The deadly and record-setting listeriosis outbreak in South Africa isn’t showing any signs of slowing down.
Food is the suspected cause, but health officials have not yet identified a specific source.
Since the new year began, the country’s National Institute for Communicable Diseases (NICD) has confirmed six more listeriosis deaths in the outbreak, bringing the death toll to 67. The South African listeriosis outbreak is already the deadliest in recorded history.
Previously, the world’s largest listeriosis outbreaks were in the United States in 2011, and in Italy in 1997.
The Italian outbreak was traced to cold corn and tuna salad and sickened more than 1,500 people, mostly children at two elementary schools. Public health officials traced the 2011 U.S. outbreak to cantaloupes from Jensen Farms in Colorado. In that outbreak, 147 people across 28 states were sickened and at least 33 people died.
Other Listeria outbreaks have resulted in fatality rates as high as 20 to 40 percent. The best known of those was the high-profile Listeria outbreak linked to deli meats from Canada’s Maple Leaf Foods, which caused the deaths of 22 mostly elderly Canadians.
The World Health Organization (WHO) says the South African listeriosis outbreak is now the largest ever reported. The organization officially declared the outbreak status on Dec. 5, 2017.
With 748 cases reported, the fatality rate for the overall outbreak is just less than 9 percent. However, the death toll among so-called traced patients is much higher, topping 40 percent.

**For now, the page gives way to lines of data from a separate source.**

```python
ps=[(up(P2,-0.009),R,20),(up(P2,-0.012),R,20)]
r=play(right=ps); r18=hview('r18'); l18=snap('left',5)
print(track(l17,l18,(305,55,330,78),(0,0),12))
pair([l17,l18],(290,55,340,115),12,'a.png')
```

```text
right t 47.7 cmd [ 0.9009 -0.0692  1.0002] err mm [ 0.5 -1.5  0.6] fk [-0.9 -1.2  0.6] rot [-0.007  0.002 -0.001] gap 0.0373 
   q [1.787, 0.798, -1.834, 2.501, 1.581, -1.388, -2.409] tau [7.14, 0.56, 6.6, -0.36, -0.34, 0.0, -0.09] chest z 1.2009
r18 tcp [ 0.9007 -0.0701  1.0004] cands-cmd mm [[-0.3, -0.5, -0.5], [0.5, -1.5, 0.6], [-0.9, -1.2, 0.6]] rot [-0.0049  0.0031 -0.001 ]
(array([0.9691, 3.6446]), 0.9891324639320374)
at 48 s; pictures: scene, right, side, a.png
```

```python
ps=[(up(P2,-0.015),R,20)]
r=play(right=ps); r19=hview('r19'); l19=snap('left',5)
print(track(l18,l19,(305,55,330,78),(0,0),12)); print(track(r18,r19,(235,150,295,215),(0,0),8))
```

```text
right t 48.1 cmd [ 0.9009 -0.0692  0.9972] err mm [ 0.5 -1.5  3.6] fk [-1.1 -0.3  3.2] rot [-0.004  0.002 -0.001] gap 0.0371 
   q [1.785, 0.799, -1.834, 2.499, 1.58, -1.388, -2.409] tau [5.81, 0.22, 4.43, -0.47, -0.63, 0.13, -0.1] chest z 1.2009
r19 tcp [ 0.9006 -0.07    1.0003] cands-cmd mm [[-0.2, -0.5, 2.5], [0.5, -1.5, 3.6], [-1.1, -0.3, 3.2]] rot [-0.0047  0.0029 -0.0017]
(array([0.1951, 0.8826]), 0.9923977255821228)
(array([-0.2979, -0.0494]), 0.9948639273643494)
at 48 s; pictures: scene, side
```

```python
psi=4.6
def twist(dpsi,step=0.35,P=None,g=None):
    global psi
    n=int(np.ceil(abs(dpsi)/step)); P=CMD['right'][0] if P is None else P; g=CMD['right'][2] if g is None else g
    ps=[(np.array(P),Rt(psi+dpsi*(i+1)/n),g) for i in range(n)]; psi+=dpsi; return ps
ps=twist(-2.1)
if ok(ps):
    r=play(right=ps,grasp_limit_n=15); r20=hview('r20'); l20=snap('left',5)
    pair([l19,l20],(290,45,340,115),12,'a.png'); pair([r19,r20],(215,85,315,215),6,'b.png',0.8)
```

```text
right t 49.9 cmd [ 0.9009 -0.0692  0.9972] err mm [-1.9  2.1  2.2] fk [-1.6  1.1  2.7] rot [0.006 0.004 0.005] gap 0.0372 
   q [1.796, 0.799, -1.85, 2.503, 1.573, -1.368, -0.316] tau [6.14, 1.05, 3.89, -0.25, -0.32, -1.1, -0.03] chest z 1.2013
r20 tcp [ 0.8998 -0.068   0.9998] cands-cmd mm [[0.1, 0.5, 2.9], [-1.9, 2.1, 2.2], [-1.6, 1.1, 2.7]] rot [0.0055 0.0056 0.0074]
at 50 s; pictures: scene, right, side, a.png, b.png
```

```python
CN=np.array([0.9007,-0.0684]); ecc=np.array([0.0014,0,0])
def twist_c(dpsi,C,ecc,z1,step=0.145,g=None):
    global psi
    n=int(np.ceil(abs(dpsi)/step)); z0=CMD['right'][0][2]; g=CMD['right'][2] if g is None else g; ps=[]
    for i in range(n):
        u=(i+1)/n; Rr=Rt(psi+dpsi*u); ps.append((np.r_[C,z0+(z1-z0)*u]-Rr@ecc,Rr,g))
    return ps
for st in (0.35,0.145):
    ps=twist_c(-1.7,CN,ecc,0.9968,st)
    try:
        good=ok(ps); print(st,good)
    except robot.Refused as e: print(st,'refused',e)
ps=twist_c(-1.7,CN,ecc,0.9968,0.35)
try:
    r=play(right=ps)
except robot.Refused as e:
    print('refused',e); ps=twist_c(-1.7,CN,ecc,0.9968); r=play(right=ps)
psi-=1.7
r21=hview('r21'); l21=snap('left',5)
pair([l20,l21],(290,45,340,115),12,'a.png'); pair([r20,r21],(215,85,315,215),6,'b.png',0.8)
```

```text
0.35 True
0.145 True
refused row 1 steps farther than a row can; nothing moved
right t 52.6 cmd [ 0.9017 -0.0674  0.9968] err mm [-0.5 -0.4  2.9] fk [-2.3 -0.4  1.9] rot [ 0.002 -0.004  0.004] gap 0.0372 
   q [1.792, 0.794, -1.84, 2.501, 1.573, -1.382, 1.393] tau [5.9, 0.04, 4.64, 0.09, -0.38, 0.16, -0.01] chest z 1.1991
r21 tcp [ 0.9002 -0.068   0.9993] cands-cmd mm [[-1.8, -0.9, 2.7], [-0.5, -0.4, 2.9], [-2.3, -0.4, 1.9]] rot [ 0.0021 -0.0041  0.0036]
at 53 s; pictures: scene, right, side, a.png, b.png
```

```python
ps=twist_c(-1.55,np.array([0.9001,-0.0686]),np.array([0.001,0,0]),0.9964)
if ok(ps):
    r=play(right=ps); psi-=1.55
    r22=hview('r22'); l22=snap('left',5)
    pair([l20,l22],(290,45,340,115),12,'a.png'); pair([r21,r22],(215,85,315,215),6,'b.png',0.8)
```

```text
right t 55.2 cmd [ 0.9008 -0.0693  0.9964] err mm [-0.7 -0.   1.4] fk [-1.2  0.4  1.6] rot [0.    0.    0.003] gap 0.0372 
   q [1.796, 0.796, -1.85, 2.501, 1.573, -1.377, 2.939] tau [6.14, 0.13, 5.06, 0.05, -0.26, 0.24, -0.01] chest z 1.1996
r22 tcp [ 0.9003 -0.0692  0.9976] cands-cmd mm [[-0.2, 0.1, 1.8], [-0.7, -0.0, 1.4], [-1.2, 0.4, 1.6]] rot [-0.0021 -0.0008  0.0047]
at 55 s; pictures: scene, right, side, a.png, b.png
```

Neither South Africa nor WHO have yet identified the source of the deadly pathogen, but the investigation is continuing. The South African government suspects a food source is responsible for the outbreak that has touched all nine of the country’s provinces.
As in the United States, listeriosis is a reportable disease in South Africa, meaning every patient with the diagnosis must be reported to federal health authorities. However, its possible some cases have not yet been diagnosed and reported.
Two-thirds of the confirmed cases so far involve the Gauteng province in northeastern South Africa, which includes the cities of Pretoria and Johannesburg,
South Africa’s 23 private food testing labs and labs operated by the South African Meat Processors Association, South African Milk Processors Association, Milk South Africa, Consumer Goods Council and the National Laboratory Association have all agreed to help in the investigation.
Both public and private hospitals have reported cases, and WHO says those infected represent diverse socio-economic backgrounds.
The incubation period for Listeria, the time from exposure to experiencing symptoms, can be as long as 70 days after exposure. That is complicating the investigation because it is harder for people to recall possible food sources. Officials are making home visits to help people remember to practice basic food safety measures and report illnesses. Investigators are specifically looking at unpasteurized dairy products and ready-to-eat foods.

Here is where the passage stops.